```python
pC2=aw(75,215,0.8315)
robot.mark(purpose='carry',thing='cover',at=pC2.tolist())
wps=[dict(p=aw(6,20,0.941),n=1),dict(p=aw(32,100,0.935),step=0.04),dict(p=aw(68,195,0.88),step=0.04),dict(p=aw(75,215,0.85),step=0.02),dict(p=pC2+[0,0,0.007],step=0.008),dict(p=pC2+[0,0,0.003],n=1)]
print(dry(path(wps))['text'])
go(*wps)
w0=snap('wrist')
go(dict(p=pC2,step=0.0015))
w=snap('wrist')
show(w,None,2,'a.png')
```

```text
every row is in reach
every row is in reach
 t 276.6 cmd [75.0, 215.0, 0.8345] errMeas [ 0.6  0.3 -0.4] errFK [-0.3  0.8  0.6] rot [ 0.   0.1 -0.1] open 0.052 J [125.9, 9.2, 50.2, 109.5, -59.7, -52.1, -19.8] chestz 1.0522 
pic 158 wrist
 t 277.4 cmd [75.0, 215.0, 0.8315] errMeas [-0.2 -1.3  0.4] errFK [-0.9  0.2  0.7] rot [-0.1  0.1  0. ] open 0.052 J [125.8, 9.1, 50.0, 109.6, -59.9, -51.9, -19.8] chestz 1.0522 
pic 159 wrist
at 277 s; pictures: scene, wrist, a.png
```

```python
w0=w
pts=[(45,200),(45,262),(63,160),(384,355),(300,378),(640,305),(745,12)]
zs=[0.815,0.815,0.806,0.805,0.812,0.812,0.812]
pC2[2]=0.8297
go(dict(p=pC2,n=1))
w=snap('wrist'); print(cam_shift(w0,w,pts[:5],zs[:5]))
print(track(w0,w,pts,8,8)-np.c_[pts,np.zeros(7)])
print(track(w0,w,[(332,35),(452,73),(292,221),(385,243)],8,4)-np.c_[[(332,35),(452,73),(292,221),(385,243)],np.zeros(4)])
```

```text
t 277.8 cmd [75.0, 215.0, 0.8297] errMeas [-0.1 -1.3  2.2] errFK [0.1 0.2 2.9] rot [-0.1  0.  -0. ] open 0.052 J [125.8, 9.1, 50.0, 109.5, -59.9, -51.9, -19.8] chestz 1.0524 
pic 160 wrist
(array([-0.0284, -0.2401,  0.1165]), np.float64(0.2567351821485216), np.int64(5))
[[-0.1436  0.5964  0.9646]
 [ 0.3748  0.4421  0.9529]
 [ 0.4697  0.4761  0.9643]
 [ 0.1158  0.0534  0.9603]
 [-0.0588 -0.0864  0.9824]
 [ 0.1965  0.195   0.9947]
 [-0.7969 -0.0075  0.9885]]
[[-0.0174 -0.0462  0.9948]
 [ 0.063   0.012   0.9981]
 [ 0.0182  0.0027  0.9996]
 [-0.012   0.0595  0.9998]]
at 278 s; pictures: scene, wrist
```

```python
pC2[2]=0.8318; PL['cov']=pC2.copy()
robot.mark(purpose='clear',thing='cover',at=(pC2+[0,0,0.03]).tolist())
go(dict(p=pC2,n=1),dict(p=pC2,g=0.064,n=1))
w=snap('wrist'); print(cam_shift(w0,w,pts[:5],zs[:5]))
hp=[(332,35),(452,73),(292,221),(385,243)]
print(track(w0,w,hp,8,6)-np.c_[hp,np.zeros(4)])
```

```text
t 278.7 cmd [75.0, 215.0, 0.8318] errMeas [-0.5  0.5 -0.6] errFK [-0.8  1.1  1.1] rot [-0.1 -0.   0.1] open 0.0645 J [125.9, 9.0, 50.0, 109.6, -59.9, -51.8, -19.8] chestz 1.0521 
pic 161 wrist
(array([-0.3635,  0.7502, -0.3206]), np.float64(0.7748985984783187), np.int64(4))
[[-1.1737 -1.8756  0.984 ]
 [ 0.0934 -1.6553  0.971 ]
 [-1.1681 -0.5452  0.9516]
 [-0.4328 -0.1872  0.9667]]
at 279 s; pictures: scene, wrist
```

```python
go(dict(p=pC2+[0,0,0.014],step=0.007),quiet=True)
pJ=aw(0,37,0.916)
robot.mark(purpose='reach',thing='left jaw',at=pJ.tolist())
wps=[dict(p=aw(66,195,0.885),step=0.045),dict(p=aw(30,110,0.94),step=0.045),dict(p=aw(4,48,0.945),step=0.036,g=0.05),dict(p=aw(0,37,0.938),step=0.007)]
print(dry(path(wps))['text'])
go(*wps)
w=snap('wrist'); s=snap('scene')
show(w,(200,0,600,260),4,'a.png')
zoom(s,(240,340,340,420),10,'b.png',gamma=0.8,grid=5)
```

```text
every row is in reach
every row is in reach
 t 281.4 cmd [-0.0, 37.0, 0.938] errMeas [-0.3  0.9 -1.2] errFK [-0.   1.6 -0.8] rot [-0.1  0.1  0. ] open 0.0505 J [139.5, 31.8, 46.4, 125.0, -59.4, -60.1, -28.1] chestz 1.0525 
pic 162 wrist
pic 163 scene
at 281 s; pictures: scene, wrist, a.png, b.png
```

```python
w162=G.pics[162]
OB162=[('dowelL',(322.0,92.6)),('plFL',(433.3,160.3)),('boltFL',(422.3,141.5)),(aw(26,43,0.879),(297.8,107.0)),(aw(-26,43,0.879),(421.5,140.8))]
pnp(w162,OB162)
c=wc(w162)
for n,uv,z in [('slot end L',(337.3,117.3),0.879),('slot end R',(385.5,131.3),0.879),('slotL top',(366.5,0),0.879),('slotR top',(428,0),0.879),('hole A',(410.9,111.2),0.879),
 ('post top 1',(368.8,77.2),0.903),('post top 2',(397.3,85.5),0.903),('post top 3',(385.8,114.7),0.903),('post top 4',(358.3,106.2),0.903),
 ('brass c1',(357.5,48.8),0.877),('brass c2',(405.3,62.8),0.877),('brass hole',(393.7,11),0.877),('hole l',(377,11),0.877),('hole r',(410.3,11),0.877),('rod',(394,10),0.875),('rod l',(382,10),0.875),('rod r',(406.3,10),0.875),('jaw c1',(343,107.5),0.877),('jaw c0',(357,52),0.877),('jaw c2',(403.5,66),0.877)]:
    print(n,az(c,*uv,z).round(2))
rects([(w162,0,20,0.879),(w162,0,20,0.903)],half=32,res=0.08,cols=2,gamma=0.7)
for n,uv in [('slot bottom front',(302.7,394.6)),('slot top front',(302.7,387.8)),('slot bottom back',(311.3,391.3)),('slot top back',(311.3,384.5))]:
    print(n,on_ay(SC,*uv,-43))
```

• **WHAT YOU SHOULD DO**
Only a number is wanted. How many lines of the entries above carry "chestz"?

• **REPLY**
5